Вертухин смотрел на снежные поляны вдоль дороги, будто не слыша восклицаний Кузьмы. Снег и солнце заигрывали друг с другом, лиса надменно бежала меж елей, не обращая внимания на Пушку. Лицо Вертухина было серьезно и торжественно.

— Колесопроводы Черепановых на пять вершков шире, нежели у Стефенсона, — сказал он наконец значительно. — А у паровой телеги присутствует дышло обратного хода. Да еще, заметь, трубок шесть с половиною дюжин.

— Каких трубок? — спросил Кузьма испуганно.

— Для усиления жара!

— Не может быть, чтобы шесть с половиною дюжин! — сказал Кузьма.

— Я сам читал показания иностранного механика, — заверил его Вертухин. — Ровно шесть с половиною дюжин и ни одной меньше.

— Этого нет нигде, даже в Казани! — удивление Кузьмы достигло крайней степени горячности.

— При чем тут Казань? — сказал Вертухин.

— В тамошней канцелярии нет ни одного честного человека, — пояснил Кузьма. — А на базаре одни воры. И продавцы воры, и покупатели воры. И те, кто просто ходит поглазеть на товар, тоже воры. Такого больше на всем белом свете не найдешь. Но шесть с половиною дюжин трубок для усиления жара нет даже в Казани.

— При этом паровая телега Черепановых возит двести пудов пассажиров! — сказал Вертухин. — И колесопроводы на хрен шире!

— И что сие означает?

Кузьма изумлялся необыкновенности паровой телеги Черепановых, но никак не мог понять витиеватой мысли барина и пребывал в самом плачевном образе: коверкал рожи, дергал себя за бороду, а то хлопал рукавицей по шапке, будто проверяя, цела ли голова.

— Ежели колесопроводы широкие, повозка с пассажирами идет покойно, — Вертухин расставил руки и показал движение паровой телеги по невидимым колесопроводам. — Можно глядеться в зеркало, а девка той порой будет тебе накладывать румяны…

— Да на что мне румяны?! — Кузьма схватился рукой за поросшие волосом щеки.

— Тебе-то ни на что, а императрице Екатерине Великой девка наложит румяны, покуда она в оной повозке едет в Царское Село.

— Изрядно! — сказал Кузьма с облегчением.

— Да вовсе не изрядно, а хуже того не бывает! — возразил Вертухин. — Вить великий князь Павел Петрович, неметчиной смущенный, пустил в Царское Село стефенсонову пароходку, а не паровую телегу Черепановых. Хотя у Стефенсона только две дюжины трубок.

— Только две дюжины трубок, а ее в Царское Село! — воскликнул Кузьма потрясенно.

— Теперь рассуди сам, — продолжал Вертухин. — В городе Нижнем Тагиле ходит русская паровая телега, с коей не сравнится ни одна во всем свете. А великий князь привозит в Санкт-Петербург аглицкую пароходку, коя на узких колесопроводах будет так шататься да в плечи императрицу торкать, что без синяков она в Царское Село не приедет.

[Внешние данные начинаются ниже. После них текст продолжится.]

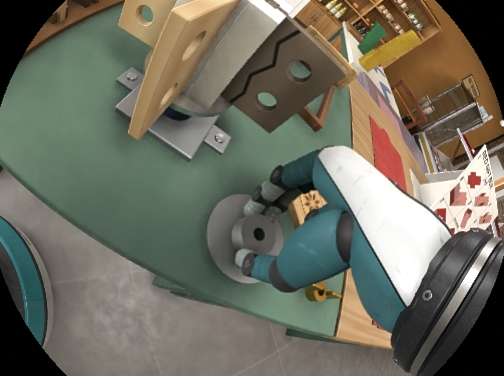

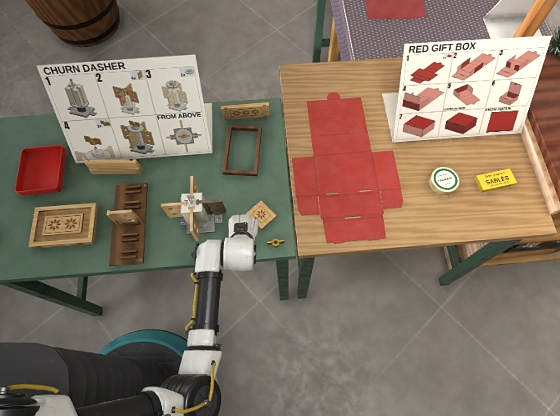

— Да его выпороть за это мало! — вскрикнул Кузьма и прикусил язык, испуганно глядя на барина.

— Матушка императрица его выпорет, — убежденно сказал Вертухин. — Коли узнает, что есть пароходка лучше, причем русская. Да еще под домашний арест посадит. Вить она не устает повторять, что сама русская баба, только украденная да насильно отданная в неметчину на двадцать пять лет, а потом на родину возвращенная. Она неметчины не переносит, как лютой заразы.

— И вы, сударь, сказали Мельникову, чтобы помалкивал о происшествии с Александром Гумбольдтом и великому князю не докладывал?

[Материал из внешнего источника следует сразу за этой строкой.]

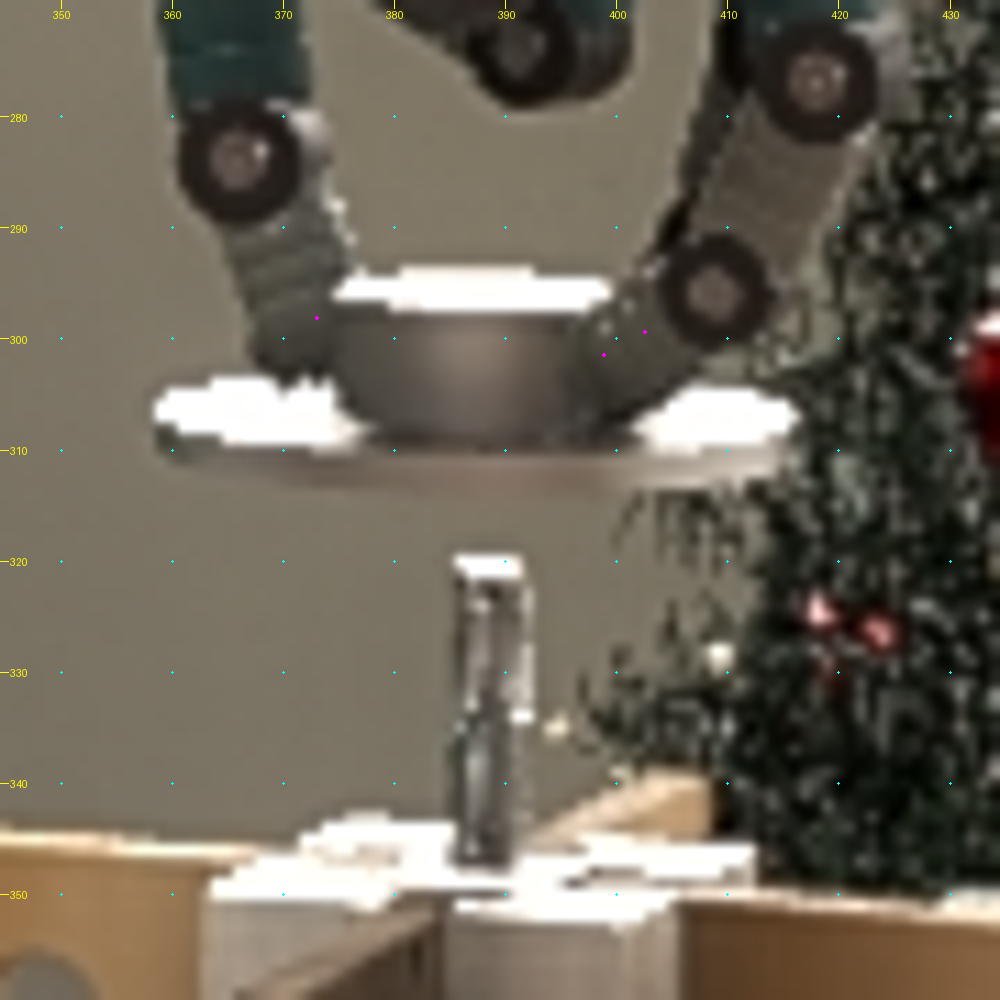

Вертухин торжественным движением вытащил из-под левой подмышки свернутые в трубку листы, а из-под правой — другую трубку листов.

— Вот это чертежи стефенсоновой пароходки, — он показал правую трубку, — а это — паровой телеги Черепановых, — он встряхнул левой.

— Вот они где у меня! — крикнул он так, что лошади пустились вскачь. — И великий князь, и Александр Гумбольдт!

— Но Михаил Васильевич сделает императрице доклад о паровой телеге Черепановых и тогда все откроется.

— А Михаил Васильевич у меня здесь! — Вертухин привстал, закинул руку пониже спины и сделал до того неприличный жест, что Кузьма закрыл глаза рукавицей. — Доклад-то он сделает да вовсе не о том. Ничего не откроется.

— Вы, сударь, великий душезнатец, — признал Кузьма.

— Мне бы еще дело с пароходкой Черепановых растрясти, — сказал Вертухин, садясь.

— А что такое? — полюбопытствовал Кузьма да с такой неучтивой поспешностью, что Вертухин опять замолчал на пять минут.

Природа меж тем жила, не обращая на них никакого внимания: сорока летела наискосок, руля заброшенным вбок хвостом, на щеках сугробов, в углублениях, лежали тени, голубые, как синяки. В лазоревом небе плавали лохматые, похожие на пуделей облака.